[mythtv-users] Way out idea on watchingsame thinginmultiplerooms
Gareth Glaccum
gareth.glaccum at btopenworld.com
Thu Jan 7 11:14:43 UTC 2010
>>But in the case where I have a TV plugged into a GB network, and the TV
>>only
>>has a 10Mb/s interface implemented, it means that it is getting a
>>broadcast
>>stream of an HD channel that it doesn't need. Its switch on the port
>>starts
>>to drop packets because the TV cannot receive data fast enough (10Mb/s
>>ports
>>being half duplex as well). This means then that the TV can no longer
>>receive perfectly all the data that it was expecting. My TV is only 1 year
>>old, I have no wish to upgrade it just because the network port stops
>>working because a program is flooding its network port.
>>This is an edge case example, but a problem none-the-less.
_______________________________________________
>I guess that implies the switch is not up to the job if that happened, so
>replacing the switch with a multicast compliant switch (cheaper than a TV I
>would speculate!) would surely fix that? (Or not enabling the multicast
>option) Out of interest what is the TV brand and model? What is the
>Ethernet port there for, I assume with that level of performance its for
>firmware upgrades only and surely not for DLNA?
This is a Sony TV. The port is for internet guide data, and UPNP browsing to
allow the telly to be a (very) large digital photoframe. This was an example
I made up as an analogy to show that the problem exists. I have not done the
multicast broadcast on my network, but this is what /should/ happen. If a
port is running slower than the incomming traffic, then once the switch port
buffers are full, they will drop packets going to that port. However, the
multicast traffic can go to other ports, so the receiving port on the switch
does not increment the error count, only the transmitting ones which are too
slow. If you have a 10G computer unicasting (without error checking) to a 1G
computer, you would see the same errors.
Yes, the switch is not up to the job, in that multicast is not properly
handled, or it is not configured correctly. What I am saying, is that we
don't want to be in the situation where someone complains that their network
no longer works, because they installed MythTV. "It was working perfectly
fine before, therefore it must be MythTV at fault.". Many seemingly
intelligent IT professionals often do not understand the reasoning that
something could have been broken before-hand, but they just didn't realise.

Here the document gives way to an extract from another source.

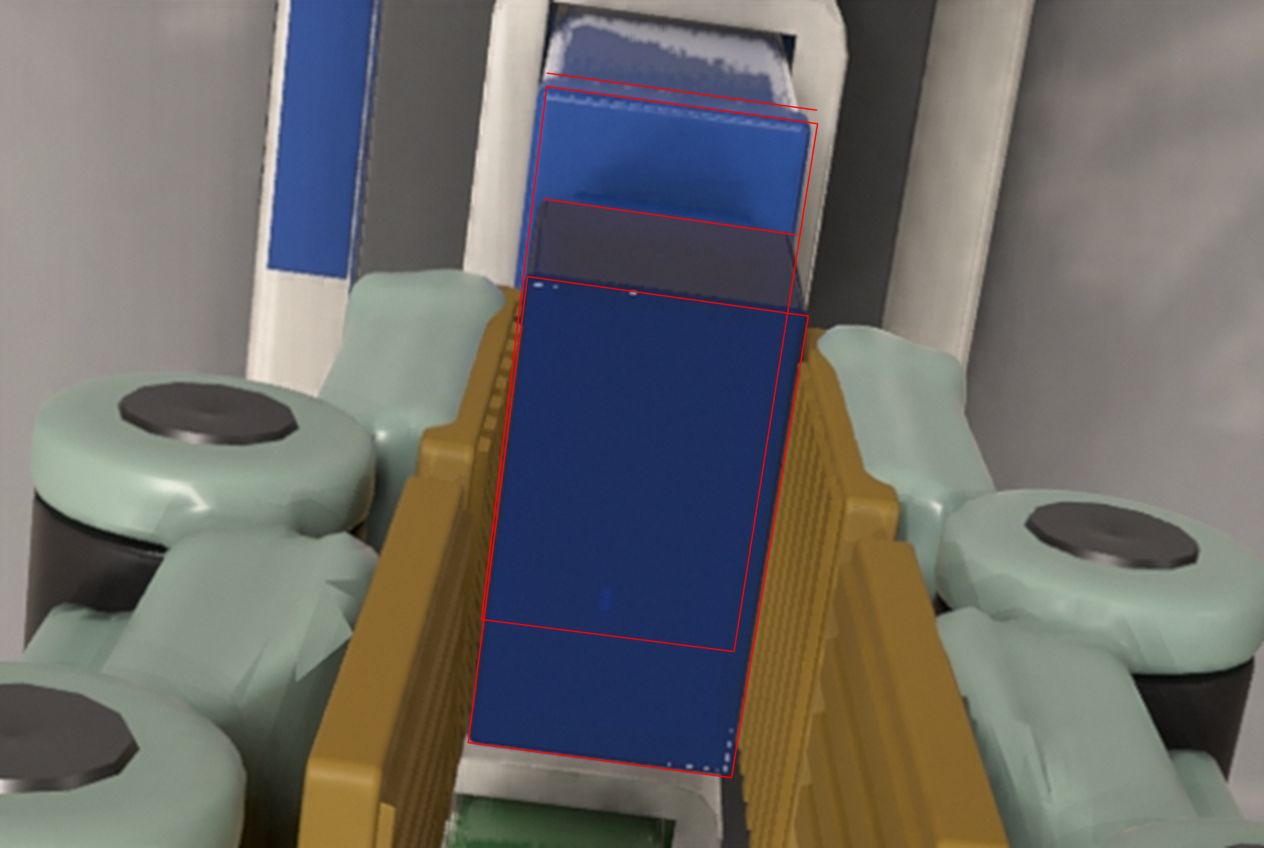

As I said previously, I have in the past had to get switch companies to fix
their firmware, because they didn't understand how to configure/use
multicast properly either, enough to test it. The difference here is, the
switches I often come across, are Tier 1/Tier 2. So long as I can get to
talk to someone technical enough, show them the configuration and the
packets going to the wrong places, they care enough about their products to
actually fix the firmware, and provide custom coded firmwares whilst the
rest of the code goes through QA. Unfortunately IT proffesionals sometimes
get a little, protective, if someone suggests there is a problem somewhere
else in their domain.
(With home users, sometimes getting enough information to actually diagnose
the problem can be very difficult. Do you know the IP address of the managed
switches in your home network? What are the chances that 20% of the people
on this list do?)
Unfortunately, consumer products just don't care.
Unfortunately, with consumer products, the manufacturers often don't care.

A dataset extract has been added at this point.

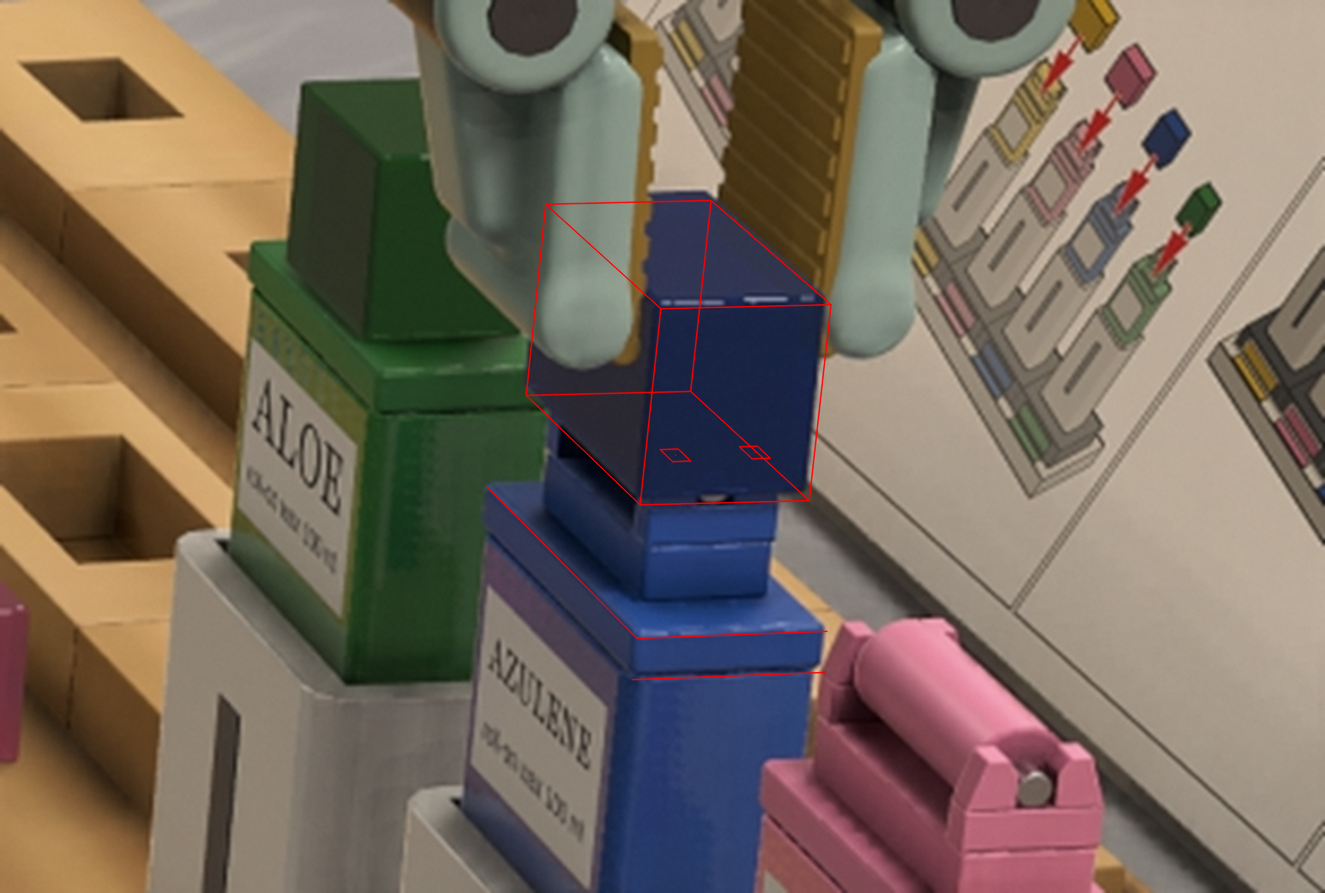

One of the reasons why I doubt I will ever buy a Belkin product ever again.
I found a bug in one of their wireless products, which made the product
incompatible with one of their other wireless products. I sent in the bug
report, spent two weeks getting suggestions from their technical staff which
didn't solve the problem (even one which suggested using a competitors
product instead, which did work). Got a call from their technical manager,
he said it was a known problem/bug. I asked when they were likely to release
a new firmware (one of the workarounds suggested wasn't possible due to a
hard-coded variable, would have been easy to change that variable), was told
that they wouldn't be (product was less than 3 months after release). I
asked them to put this down in an email to me, so I could at least take it
back and get a refund, as the product was useless to me with this bug (was a
wireless print server, which if it didn't get a particular packet every 30
minutes [which their router only sent out every hour], would shut down its
wireless interface), and was told that they would never consider making a
new firmware available.
A real life example that I have tested, was with a VOIP network I
investigated. The telephones were 10Mbs/half. Normal calls were unicast.

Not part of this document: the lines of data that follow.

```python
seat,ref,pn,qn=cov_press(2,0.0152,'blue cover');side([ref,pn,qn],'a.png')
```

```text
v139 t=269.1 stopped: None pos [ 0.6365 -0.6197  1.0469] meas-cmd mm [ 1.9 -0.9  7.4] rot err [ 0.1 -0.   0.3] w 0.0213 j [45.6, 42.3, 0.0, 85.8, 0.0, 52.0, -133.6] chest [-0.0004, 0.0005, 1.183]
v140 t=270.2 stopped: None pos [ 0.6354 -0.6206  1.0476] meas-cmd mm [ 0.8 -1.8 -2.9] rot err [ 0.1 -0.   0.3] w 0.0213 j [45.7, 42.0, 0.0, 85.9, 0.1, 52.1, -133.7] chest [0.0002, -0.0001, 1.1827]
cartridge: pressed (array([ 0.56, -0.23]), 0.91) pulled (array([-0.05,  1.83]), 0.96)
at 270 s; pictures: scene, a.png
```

Conference calls, turned to multicast. This is sensible given the situation,
and is very close to what we are discussing really (apart from the need to
synchronise).
Unfortunately one of the switches in the network was not configured
correctly, so they (they were GB switches to desktop), started broadcasting
the multicast traffic instead of unicasting it. Up to 4 conference calls on
the network were fine. However, once you went to 5 conference calls, all
phones on this switch only started to get crackling/distortion.
Looking at the logs on the switches, immediately you started the 5th call,
you could see the ports with phones (only those, as the rest of the
computers could code with the bandwidth), started to drop packets due to
buffer full errors.
Running a tcpdump on the network showed that the multicast was going to
everyoneon the mis-configured switch. Turning on snooping and proper igmp
handling allowed the phones to only receive the data they were meant to (and
ensured that desktops couldn't snoop on calls).